Bernard Cazeneuve relance ses "consultations sur l'islam de France"
Le ministre de l'Intérieur organise lundi 29 une "journée de consultations sur l'islam de France", nouvelle initiative pour améliorer, avec une fondation, le financement et l'organisation d'une religion au cœur de débats fiévreux dans un pays ciblé par les jihadistes.
La polémique politique autour du burkini est loin d'être retombée, malgré l'intervention du Conseil d'Etat sur le plan juridique. Le Premier ministre Manuel Valls a estimé que doit continuer "le débat" sur une tenue de bain très minoritaire sur les plages françaises, mais qu'il juge symbole d'un "islamisme mortifère".
Lundi sera un autre jour, grâce aux "consultations sur l'islam de France" menées par Bernard Cazeneuve Place Beauvau, espère-t-on cependant côté musulman. "On va repartir sur une dynamique positive, cet épisode va mettre fin à la séquence nauséabonde du burkini", anticipe le président du Conseil français du culte musulman (CFCM), Anouar Kbibech.
Fil rouge de cette journée: une série de réunions avec des responsables cultuels, personnalités de la société civile et parlementaires pour mettre sur pied la future "fondation pour l'islam de France".
Cette structure est en gestation depuis des mois mais sa préparation a été accélérée après l'attentat de Nice (86 morts) et l'assassinat d'un prêtre par des jihadistes en juillet.
Objectif de cette fondation: lever des financements français, alors que ceux venant de l'étranger sont jugés peu transparents.
Figure de la gauche républicaine, Jean-Pierre Chevènement, 77 ans, est pressenti pour en prendre la présidence.

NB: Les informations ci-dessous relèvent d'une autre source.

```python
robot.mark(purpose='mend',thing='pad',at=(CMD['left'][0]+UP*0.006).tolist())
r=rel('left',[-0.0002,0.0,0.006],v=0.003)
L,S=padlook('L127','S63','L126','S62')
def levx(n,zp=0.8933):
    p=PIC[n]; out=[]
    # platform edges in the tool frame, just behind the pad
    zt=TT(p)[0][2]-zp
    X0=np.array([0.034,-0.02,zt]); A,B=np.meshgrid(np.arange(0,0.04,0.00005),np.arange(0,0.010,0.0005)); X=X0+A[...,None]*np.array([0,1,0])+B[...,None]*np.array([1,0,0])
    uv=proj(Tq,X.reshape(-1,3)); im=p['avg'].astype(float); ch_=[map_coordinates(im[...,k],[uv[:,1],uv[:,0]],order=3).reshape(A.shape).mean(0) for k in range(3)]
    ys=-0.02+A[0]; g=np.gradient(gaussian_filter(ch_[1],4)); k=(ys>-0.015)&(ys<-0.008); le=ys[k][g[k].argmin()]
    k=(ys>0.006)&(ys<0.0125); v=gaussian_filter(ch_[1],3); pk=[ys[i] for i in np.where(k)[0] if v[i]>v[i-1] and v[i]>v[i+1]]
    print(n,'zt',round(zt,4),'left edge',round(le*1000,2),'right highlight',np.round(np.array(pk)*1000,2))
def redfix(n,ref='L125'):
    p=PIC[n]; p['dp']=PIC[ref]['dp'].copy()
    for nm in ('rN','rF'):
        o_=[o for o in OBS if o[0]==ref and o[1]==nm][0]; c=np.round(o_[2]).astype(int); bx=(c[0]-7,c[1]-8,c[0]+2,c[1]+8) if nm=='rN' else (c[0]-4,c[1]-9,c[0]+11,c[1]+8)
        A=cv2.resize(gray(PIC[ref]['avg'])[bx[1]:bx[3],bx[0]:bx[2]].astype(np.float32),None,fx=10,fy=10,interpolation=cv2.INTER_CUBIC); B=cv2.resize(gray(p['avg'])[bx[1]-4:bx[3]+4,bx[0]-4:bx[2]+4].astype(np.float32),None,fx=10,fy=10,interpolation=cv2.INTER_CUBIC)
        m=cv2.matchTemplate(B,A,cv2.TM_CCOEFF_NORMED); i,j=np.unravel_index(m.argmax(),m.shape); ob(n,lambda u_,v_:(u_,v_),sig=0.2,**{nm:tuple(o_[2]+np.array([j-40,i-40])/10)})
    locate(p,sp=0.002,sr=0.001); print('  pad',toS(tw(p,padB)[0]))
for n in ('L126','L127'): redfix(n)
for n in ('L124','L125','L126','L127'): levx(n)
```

Mais le choix d'un non-musulman a suscité de l'incompréhension dans les rangs de la deuxième confession de France (plus de 4 millions de croyants estimés) et la classe politique.
"J'accomplis cette démarche à la demande du ministre de l'Intérieur, à titre bénévole. Je pense que comme ancien ministre de l'Intérieur moi-même, je ne pouvais pas refuser de contribuer à cette oeuvre d'intérêt public", explique à l'AFP l'intéressé, qui avait lancé en 1999 une "consultation des musulmans de France" ayant abouti, quatre ans plus tard, à la création du CFCM.
Séparation de l'Etat et des cultes oblige, la "Fondation pour l'islam de France", qui succèdera à l'automne à une "Fondation des oeuvres de l'islam de France" mort-née en 2005 en raison de dissensions internes, ne traitera que de questions profanes: financement de thèses d'islamologie, de bourses pour favoriser l'accès aux diplômes universitaires de formation civile et civique - quinze en cette rentrée - mis en place pour imams et aumôniers...
Son conseil d'administration comprendra onze personnes, parmi lesquelles le président du CFCM, trois représentants de l'Etat, cinq personnalités qualifiées et deux membres du "comité des donateurs" de la fondation.
En outre un "conseil d'orientation" composé d'une vingtaine de personnes sera chargé de chercher les projets à financer. Tous ne seront pas des responsables du culte musulman. "Il y a un vivier de gens - professeurs, avocats, cadres supérieurs... - qui veulent se mobiliser et ne sont pas assez visibles dans le débat", glisse-t-on Place Beauvau.
Une association cultuelle sera adossée à la fondation pour s'occuper du financement de la formation théologique des cadres musulmans et de la construction des mosquées. C'est elle qui pourrait collecter demain une "contribution volontaire" sur le halal.
Mais pourquoi la nouvelle fondation réussirait-elle là où l'ancienne a échoué ? "Il y a une prise de conscience, chez les responsables musulmans, de la nécessité d'agir de manière collective, de ne pas produire une impression de division et d'impuissance vis-à-vis de l'opinion et de leurs propres fidèles", assure-t-on à l'Intérieur.
Beauvau voit d'ailleurs dans la relance de la fondation une "nouvelle étape" dans un processus déjà marqué, en juin 2015 et mars 2016, par la convocation d'une "instance de dialogue" élargie, censée pallier le déficit d'image et de représentativité du CFCM.
Pour Anouar Kbibech, "donner aux institutions musulmanes des moyens financiers va contribuer à renforcer leur rôle dans la prévention de la radicalisation, en particulier via l'habilitation des imams".
Dans l'aventure de la nouvelle fondation, dit-il, "tout le monde est dans un esprit constructif afin que, cette fois-ci, ce soit la bonne".